Beliau mengakui bahwa waktunya sudah matang untuk mengurangi langkah-langkah stimulus luar biasa yang diberikan selama era pandemi dan mengalihkan fokus ke normalisasi kebijakan yang akan memakan waktu lama. Pandemi akan meninggalkan jejak di hampir semua sektor ekonomi. Regulator harus mengingat komplikasi ekonomi untuk mencapai tujuannya. Kebijakan moneter membutuhkan visi yang luas dan ketajaman ekonomi untuk menyempurnakan langkah kebijakan terhadap perubahan konstan dalam ekonomi, kata pemimpin Fed. Dari sudut pandangnya, di bawah kondisi ekonomi yang sehat, Federal Reserve merasa tepat untuk menarik dukungan besar-besaran meskipun terdapat gangguan terus-menerus dalam rantai pasokan dan inflasi konsumen yang melonjak.

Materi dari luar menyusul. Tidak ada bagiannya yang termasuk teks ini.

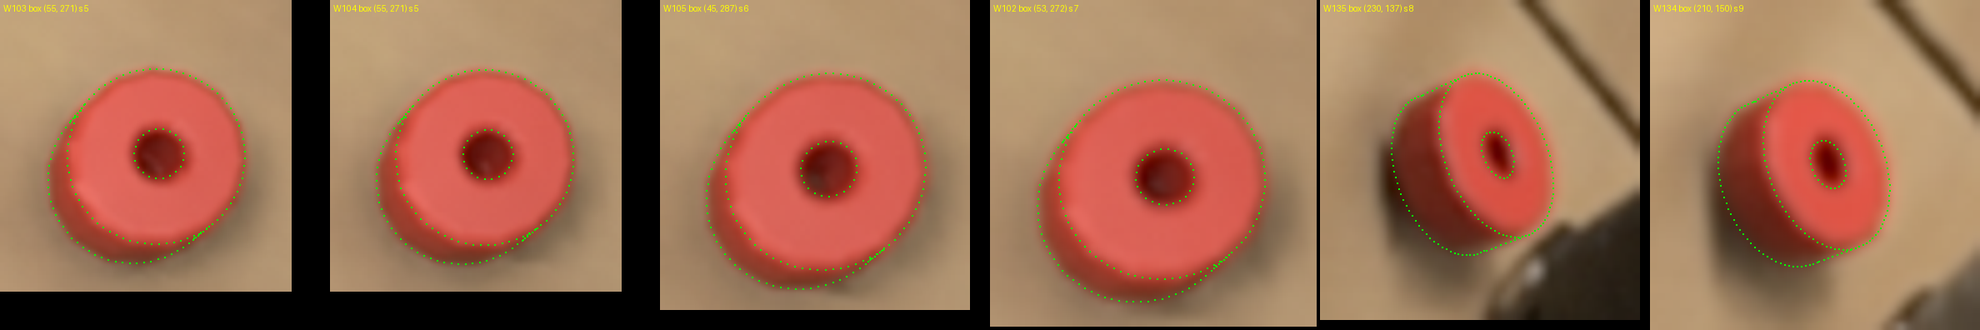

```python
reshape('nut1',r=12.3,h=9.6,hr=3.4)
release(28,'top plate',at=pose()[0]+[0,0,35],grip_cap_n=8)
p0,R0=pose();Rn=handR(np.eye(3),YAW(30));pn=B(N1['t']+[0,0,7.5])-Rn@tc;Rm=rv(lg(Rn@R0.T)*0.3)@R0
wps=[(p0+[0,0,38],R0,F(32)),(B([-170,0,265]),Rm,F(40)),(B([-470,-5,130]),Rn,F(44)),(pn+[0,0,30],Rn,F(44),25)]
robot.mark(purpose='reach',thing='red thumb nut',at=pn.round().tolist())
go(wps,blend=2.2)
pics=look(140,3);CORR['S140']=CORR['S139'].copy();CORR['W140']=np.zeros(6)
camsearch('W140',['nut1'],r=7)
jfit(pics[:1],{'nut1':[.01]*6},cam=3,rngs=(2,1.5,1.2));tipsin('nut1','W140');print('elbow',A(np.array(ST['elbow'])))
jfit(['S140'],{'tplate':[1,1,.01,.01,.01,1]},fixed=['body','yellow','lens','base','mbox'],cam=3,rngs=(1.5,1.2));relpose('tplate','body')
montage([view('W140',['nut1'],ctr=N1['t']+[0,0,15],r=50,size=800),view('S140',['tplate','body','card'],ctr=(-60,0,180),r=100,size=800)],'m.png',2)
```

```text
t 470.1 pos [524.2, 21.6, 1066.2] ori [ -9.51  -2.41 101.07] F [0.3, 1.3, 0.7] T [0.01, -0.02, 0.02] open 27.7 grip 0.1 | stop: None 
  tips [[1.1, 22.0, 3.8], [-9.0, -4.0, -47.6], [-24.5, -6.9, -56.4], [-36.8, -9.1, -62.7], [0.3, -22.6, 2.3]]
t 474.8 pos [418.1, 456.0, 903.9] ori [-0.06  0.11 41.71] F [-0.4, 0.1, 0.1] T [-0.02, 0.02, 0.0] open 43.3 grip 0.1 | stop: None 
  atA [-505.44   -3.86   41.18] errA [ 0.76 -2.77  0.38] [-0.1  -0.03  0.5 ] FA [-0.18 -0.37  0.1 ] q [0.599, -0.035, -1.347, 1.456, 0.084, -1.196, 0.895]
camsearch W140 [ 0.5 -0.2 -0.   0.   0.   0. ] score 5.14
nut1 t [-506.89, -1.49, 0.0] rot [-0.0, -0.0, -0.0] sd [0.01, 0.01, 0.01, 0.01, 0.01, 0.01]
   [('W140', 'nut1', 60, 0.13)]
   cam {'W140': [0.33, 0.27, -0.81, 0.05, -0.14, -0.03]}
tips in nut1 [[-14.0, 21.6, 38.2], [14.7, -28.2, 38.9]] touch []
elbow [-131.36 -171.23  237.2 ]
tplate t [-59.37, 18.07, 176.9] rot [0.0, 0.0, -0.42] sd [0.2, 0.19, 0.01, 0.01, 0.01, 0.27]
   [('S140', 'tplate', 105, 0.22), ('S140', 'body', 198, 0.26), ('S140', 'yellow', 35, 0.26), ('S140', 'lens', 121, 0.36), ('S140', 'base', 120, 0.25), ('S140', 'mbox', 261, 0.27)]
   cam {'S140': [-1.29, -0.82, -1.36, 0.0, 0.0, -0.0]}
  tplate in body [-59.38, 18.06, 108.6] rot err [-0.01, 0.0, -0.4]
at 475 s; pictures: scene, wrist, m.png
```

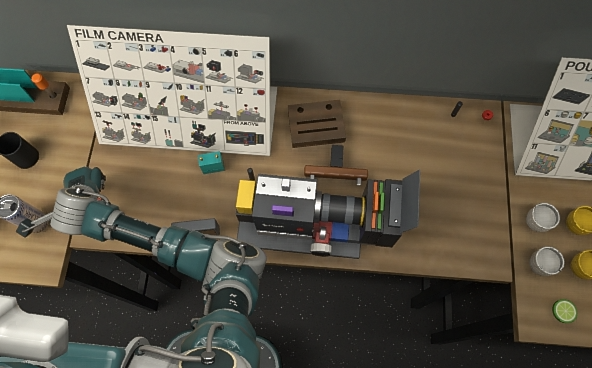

Menaikkan suku bunga bukan satu-satunya alat di gudang senjata Fed. “Kami akan menormalisasi kebijakan, artinya kami akan mengakhiri pembelian aset akami pada bulan Maret, yang berarti kami menaikkan suku bunga sepanjang tahun ini,” katanya dalam kesaksiannya di Capitol Hill. “Pada titik tertentu mungkin akhir tahun ini kita akan mulai membiarkan neraca berjalan, dan itu hanya jalan untuk menormalisasi kebijakan.” Jerome Powell dan rekan-rekannya mengindikasikan tiga kenaikan suku bunga sepanjang tahun 2022 sebesar 0,25% setiap kenaikan. Kenaikan suku bunga pertama dapat diumumkan pada bulan Maret. Dalam langkah darurat pada tahun 2020, Federal Reserve memangkas suku bunga jangka pendek menjadi hampir nol dan memulai pembelian obligasi yang bertujuan untuk mendorong suku bunga jangka panjang turun di belakang krisis COVID-19 yang melemparkan perekonomian AS ke dalam resesi.